Earlier Works

AT HEART, SPIKE JONES
Dimensions variable -the 3 components can be mounted in different configurations than those seen here. In this configuration: 12’x7’x5″, oil and newspaper on wood, aluminum, motorized turntable and discs, horn, speakers, sound and martini glass.

At the touch of a button, Spike Jones’ song “Cocktails for Two” starts playing (speakers are mounted within the piece), a cocktail glass spins out from one of the painted boxes and coasters are left for the taking. The piece is meant to be a set of quietly elegant structures that, once activated, reveal an irreverent twist, not unlike Jones’ music.

Take a chance: Push the button. The romance begins: Music, cocktails, a conversation starter.
Want more? Take ONE of the little ‘collages’ into the world. Place it under a drink. (Instant coaster.) Enjoy the aphrodisiac of being a rouge collector. The catch: Now that you’ve snatched the work away from those with the wherewithal to enter a gallery, it is NOT yours to keep.

Liberate Art. Leave the work behind, give it to someone else, pass it on.

Come on, life’s short. Recycle the love.
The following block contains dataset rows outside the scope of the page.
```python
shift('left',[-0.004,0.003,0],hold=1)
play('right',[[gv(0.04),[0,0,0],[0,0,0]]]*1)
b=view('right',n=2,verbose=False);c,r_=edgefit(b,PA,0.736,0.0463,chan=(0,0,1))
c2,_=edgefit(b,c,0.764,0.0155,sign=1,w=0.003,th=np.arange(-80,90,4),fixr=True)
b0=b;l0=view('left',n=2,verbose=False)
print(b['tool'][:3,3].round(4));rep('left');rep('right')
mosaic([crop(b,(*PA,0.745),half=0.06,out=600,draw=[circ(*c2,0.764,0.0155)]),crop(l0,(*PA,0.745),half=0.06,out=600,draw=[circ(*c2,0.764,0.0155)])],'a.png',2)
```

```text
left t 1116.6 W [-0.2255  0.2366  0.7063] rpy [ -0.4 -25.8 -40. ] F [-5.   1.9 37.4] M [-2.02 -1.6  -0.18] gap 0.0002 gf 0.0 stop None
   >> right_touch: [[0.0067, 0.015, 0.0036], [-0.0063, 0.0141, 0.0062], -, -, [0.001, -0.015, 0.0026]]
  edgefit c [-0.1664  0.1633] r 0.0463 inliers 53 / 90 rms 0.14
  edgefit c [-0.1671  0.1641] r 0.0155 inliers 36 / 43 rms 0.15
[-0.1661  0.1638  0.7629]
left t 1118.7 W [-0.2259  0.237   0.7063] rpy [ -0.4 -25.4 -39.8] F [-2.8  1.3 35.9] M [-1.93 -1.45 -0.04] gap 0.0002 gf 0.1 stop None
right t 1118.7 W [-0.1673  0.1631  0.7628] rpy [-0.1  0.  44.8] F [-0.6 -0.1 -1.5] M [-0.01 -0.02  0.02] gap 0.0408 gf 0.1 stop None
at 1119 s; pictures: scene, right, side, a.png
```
After all, isn’t that what it’s all about?

Exhibition Venues
Oboro, Dream Mechanics, Montreal, Canada (Curator: Tamar Tembeck), 2016.
University of Massachusetts, Amherst, Hampden Gallery, Amherst, MA (Curator: Anne LaPrade), 2011.
Boston Center for the Arts, Boston, MA, What If?, 2003.

Press
Le Devoir, “Peintures cinétiques et chatouilleuses,” Nov. 19, 2016, by Jérôme Delgado.
Fine Arts Center 2010-2011, UMass Amherst, “Hampden Gallery, Mary Sherman,” p. 19, 2011.
Art New England, (Jan./Feb), “Regional Reviews,” Luke Jaeger, 2004.
The Boston Globe, (Nov. 14), “Exhibition Encourages Artists to Alter one another’s Work“, Cate McQuaid, 2003.
The Boston Phoenix, (Oct. 31), “Art on its Own,” Randi Hopkins, 2003.